Saturday, October 25, 2008

Standing Amid The Ruin Of Regressive Politics

Of all the statistics among all the political polls released this week, this rather obscure one, from Pew Research, spoke loudly and, to me, most unambiguously about why the presidential race stands where it stands:

"Voter interest in the campaign remains extraordinary: fully 81% continue to say that they have given a lot of thought to the presidential election, the highest ever measured at this stage in a campaign."

There you have it. Like Samuel Johnson's observation about hanging, it seems that nothing concentrates the electorate's mind like an acute recession and the threat of a chronic depression.

We tell ourselves that foreign wars are indeed a matter of grave concern, what with all their bloody loss of human life and public treasure, but let's face it: one's own pocketbook trumps other people's far more horrendous problems any old election year.

And it's then that the electorate runs home to mommy, the Democrat.

If only we had seen rude upticks in the price of gas and crashing home values and creeping layoffs and etc., etc., etc. in 2004 rather than 2008, perhaps we could have spared ourselves this needless surfeit of economic pain.

But we didn't see it then, even though virtual platoons of high financial analysts were frantically clanging the bells of alarm. Hey, as long as we had what's ours, everyone else -- including our country's sons and daughters marooned in desert or mountainous wastelands of tribal conflict -- and everything else could just by-God wait on the sidelines.

Meanwhile, half-attentively we'd stick with old tough-love dad, the Republican.

I generalize and simplify -- but not, I think, oversimplify -- to highlight a distressing but demonstrable point: Americans are "exceptional" all right, just like Sarah Palin insists we are. But our exceptionalism isn't always in the form we'd care to confess: we are, that is, exceptionally self-interested, self-centered and self-absorbed.

It takes something like this -- a gargantuan global crisis of concentric design in which we, individually, are the bull's eye -- to slap us into that greater reality. Two insanely conducted foreign wars -- three, if you count the amorphous one against a tactic -- weren't enough to quite do the trick.

By and large we were willing to just stumble along with that apodictically clueless stumblebum in the White House, he of historic inattentiveness and downright epic in curiosity. Problems? What problems? Everything was humming right along. We could take his word for it. And we did.

Which, in 2004, forever painted the American electorate itself historically and epically irresponsible.

The question now isn't whether we'll change course (unfortunately, within the inexorable constraints handed to the next president). That, it would seem, is an arithmetical given. Mommy has daddy backed into an electoral-count corner whose already narrow territory continues to shrink by the hour. Talk about your concentric circles and the ultimate bull's eye.

No, that's no longer the question, or should I say, the trick.
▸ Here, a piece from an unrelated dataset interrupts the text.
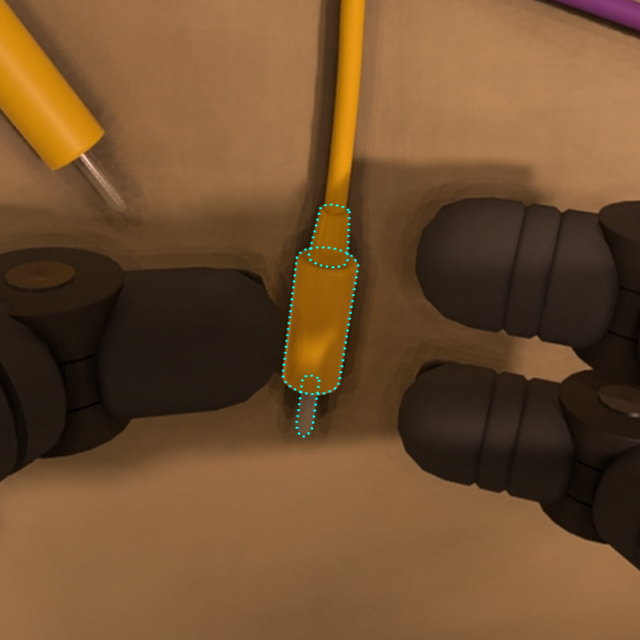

Because the trick is going to be whether or not we concentrate our minds to learn something from all this pain -- that of the past, present, and even predictable future if we don't.

In short, we have got to grow up. We have got to accept that we are not the biggest kid on the block or the smartest kid in the class any more. We forfeited all claims to those exceptional honorifics -- if real they were -- some time ago.

In fact we threw them away. We were too engaged in self-celebratory, infantile chants of "U.S.A.! U.S.A.!" to notice that the good old U.S.A. was going down the tubes. And it was headed south because we weren't paying attention to what our leaders were doing, or, rather, what they weren't doing -- looking down the track.

Because we -- most of us -- had ours. Everything was just peachy, as long as both we and our leaders kept our eyes tightly shut and our minds hermetically closed to that blinding light of that oncoming train. Just permit us our iPhones and cable tv and toss in the occasional "U.S.A.!" and all would remain well.

Or so we thought. But as the conservative intelligentsia (such as it is) began insisting decades ago, "ideas have consequences." And now we're paying the consequential price of years of mostly its ideas, which we fecklessly signed off on, because, simply, we weren't really paying attention to anyone but ourselves.

There were many a voice in the wilderness standing athwart our unfolding history, just as Bill Buckley encouraged us to do, "yelling Stop!" Excuse me, pardon me, coming through -- can't anyone else see that big ugly train speeding our direction down the track? We heard that aplenty, but shut it out.

Maybe, this time, we'll learn. There's always hope, however much hope itself stands athwart the history of human folly.

Maybe we will grow the hell up and not need Mommy or Daddy anymore. What are the chances?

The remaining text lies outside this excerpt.